Breite und Länge einer Aufweitung bestimmen welche Gerinneform sich einstellt (alternierende Kiesbänke, verzweigtes Gerinne), welche auentypischen Lebensräume und Strukturen geschaffen werden und um wie viel die Gerinnesohle angehoben werden kann.

 

 

Die Angaben beziehen sich auf Flüsse im schweizerischen Alpen- und Voralpengebiet.

Für h muss je nach Gewässertyp die Abflusstiefe von Abflüssen zwischen QD und HQ5 eingesetzt werden.
QD bezeichnet den Abfluss, bei welchem die Deckschicht der Flusssohle in Bewegung gerät und HQ5 einen Hochwasserabfluss, der im Durchschnitt alle fünf Jahre einmal erreicht oder überschritten wird.

 

Breite einer Aufweitung

 
 

Die sich einstellende Gerinneform (alternierende Bänke, verzweigtes Gerinne) ist im wesentlichen ein Funktion der Breite B, der bettbildenden Abflusstiefe h und des charakteristischen Korndurchmessers d. Dabei ist die Breite jener Faktor, der mit einer Aufweitung beeinflusst werden kann und daher im Vordergrund steht.
In der Literatur wurden verschiedene Kriterien aufgestellt, nach welchen das Auftreten der einen oder anderen Gerinneform vorhergesagt werden kann. Als Faustregel für die Flüsse im schweizerischen Alpen- und Voralpengebiet kann angenommen werden, dass sich bei einem Verhältnis

 
     
 

B / h ≥ 30     Bänke bilden können,

(1)  
       
  und dass sich das Gerinne bei einem Verhältnis    
       
 

B / h ≥ 50     verzweigt.

(2)  
       
 

Die so ermittelte Breite bezieht sich jedoch nur auf das unmittelbare Gewässerbett. Kann dem Flussraum nicht mehr Spielraum gewährt werden kommt es zur Ausbildung einer mehr oder weniger "statischen" Aufweitung mit vereinzelten Bänken oder Inseln. Diese Breite wird im folgenden als Baufw bezeichnet.
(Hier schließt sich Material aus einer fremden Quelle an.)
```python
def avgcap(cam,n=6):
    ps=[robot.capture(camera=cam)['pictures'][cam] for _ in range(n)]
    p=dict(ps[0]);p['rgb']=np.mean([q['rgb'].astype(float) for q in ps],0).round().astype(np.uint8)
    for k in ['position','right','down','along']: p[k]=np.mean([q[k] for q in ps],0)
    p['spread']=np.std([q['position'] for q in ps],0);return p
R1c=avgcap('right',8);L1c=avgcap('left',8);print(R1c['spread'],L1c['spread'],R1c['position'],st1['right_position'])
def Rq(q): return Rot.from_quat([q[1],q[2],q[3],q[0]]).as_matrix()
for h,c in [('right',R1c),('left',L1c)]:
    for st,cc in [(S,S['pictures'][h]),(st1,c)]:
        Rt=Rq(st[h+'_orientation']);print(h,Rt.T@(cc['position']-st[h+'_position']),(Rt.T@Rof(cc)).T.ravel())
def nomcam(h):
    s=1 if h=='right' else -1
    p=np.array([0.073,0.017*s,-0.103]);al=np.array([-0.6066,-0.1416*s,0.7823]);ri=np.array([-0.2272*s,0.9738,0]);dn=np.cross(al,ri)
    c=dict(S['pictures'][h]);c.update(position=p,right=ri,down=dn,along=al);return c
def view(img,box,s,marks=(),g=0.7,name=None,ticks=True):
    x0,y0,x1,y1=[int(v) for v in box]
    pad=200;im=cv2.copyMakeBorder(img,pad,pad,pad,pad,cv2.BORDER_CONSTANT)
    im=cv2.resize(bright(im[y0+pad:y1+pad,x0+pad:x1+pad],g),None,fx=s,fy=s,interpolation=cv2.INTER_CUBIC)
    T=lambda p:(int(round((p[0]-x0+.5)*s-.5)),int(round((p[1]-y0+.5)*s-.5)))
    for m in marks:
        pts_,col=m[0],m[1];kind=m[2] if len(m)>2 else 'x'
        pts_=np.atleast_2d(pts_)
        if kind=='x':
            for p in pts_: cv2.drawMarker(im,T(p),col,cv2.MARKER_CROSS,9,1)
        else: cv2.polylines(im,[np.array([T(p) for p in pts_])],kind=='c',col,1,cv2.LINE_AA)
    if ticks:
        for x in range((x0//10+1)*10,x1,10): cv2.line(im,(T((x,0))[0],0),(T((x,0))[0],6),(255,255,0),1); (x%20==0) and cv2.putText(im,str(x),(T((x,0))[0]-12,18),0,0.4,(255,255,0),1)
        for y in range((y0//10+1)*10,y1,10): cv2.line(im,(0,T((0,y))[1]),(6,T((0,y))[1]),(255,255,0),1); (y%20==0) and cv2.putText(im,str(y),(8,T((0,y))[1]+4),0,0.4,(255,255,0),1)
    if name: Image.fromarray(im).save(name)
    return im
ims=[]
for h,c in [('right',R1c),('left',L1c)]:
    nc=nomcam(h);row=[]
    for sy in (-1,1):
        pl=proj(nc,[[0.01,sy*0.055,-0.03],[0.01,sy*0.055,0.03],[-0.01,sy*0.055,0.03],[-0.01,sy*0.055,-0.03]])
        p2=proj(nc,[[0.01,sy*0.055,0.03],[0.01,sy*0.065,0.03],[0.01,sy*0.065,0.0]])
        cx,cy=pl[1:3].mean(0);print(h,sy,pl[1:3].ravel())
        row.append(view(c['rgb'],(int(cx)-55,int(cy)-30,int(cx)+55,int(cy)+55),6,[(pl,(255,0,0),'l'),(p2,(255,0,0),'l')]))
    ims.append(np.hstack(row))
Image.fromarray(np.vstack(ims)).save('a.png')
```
Damit sich eine gewisse, flusstypische Dynamik und ein möglichst breites Spektrum auentypischer Lebensräume entwickeln können, sollte dem Fluss mehr Spielraum gewährt werden:

Mindestbreite:                Bdyn_min = 2 * (50*h)

anzustrebende Breite:   Bdyn_ziel = 3 * (50*h)

Detaillierte Hinweise finden Sie in den Handlungsempfehlungen Nr.2.

 

   
 

Länge einer Aufweitung

   
 

Bei der Dimensionierung der Länge muss der übergeordnete Geschiebehaushalt berücksichtigt werden, damit es nicht zu unerwünschten Erosionen im Unterlauf (oder in seltenen Fällen zu starken Auflandungen im Oberlauf) der Aufweitung kommen kann.

Die Länge der Aufweitung bestimmt, um wie viel die Sohle im Oberwasser angehoben werden kann. Berechnungshinweise finden Sie in Hunzinger (1998).

Daneben bestimmt die Länge welche auentypischen Lebensräume sich ausbilden können und die zeitliche und räumliche Kontinuität der Lebensraumvorkommen. Detaillierte Hinweise finden Sie in den Handlungsempfehlungen Nr.2.